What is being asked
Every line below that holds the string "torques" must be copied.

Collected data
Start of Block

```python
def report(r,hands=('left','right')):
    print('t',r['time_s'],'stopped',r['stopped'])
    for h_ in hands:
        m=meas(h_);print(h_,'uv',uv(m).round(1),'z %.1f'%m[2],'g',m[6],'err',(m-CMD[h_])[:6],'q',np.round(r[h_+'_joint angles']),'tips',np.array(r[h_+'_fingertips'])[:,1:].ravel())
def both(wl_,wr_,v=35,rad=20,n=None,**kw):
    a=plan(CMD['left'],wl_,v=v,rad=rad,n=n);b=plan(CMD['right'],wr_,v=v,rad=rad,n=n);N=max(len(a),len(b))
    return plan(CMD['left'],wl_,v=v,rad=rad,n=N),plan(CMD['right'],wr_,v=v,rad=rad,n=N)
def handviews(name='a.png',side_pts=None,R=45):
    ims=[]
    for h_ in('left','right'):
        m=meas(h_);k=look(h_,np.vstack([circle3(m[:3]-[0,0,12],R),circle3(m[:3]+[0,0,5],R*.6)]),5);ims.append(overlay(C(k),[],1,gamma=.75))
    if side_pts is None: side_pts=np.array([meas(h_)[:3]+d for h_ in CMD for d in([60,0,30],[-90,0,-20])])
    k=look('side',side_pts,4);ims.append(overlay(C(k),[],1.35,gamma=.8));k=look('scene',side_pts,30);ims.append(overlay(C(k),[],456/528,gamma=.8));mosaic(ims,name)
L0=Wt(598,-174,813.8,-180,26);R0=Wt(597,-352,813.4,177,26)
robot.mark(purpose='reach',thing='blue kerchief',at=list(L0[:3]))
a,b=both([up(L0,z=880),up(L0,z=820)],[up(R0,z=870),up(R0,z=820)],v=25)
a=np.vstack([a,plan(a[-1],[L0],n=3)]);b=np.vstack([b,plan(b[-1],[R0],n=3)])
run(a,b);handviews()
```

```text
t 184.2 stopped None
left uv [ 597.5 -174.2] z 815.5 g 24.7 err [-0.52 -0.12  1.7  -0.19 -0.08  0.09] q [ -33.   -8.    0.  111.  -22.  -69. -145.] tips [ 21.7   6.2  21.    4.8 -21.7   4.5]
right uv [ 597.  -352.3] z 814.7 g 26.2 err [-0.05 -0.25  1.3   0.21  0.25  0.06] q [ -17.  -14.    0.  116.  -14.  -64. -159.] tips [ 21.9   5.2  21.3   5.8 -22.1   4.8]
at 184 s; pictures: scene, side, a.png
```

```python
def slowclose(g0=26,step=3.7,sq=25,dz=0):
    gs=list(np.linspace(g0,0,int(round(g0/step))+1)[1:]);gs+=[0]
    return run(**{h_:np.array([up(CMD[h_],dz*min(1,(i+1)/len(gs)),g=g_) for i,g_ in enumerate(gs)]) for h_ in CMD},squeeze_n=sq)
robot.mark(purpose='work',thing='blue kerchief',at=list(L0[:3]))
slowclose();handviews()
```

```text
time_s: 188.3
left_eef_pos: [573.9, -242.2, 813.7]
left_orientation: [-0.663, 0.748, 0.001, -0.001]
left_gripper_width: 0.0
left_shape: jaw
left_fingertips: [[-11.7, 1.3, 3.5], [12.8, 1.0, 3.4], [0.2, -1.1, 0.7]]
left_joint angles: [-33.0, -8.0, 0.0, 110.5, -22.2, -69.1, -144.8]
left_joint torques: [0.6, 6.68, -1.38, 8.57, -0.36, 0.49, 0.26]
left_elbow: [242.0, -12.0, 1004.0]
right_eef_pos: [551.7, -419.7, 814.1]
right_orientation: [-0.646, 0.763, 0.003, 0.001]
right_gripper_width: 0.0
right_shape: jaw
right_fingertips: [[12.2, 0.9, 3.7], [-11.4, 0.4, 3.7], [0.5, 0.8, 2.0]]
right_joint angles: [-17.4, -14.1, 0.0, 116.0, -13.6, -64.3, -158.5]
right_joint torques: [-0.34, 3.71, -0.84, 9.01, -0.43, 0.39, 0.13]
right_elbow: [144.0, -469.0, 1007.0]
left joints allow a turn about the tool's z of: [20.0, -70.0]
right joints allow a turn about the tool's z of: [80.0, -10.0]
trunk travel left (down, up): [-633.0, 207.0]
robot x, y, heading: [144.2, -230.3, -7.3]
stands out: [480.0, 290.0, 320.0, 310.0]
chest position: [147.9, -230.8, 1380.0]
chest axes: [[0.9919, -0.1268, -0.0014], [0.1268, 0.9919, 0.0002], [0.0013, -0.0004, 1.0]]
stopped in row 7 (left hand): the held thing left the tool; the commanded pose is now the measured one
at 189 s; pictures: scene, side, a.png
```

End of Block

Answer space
left_joint torques: [0.6, 6.68, -1.38, 8.57, -0.36, 0.49, 0.26]
right_joint torques: [-0.34, 3.71, -0.84, 9.01, -0.43, 0.39, 0.13]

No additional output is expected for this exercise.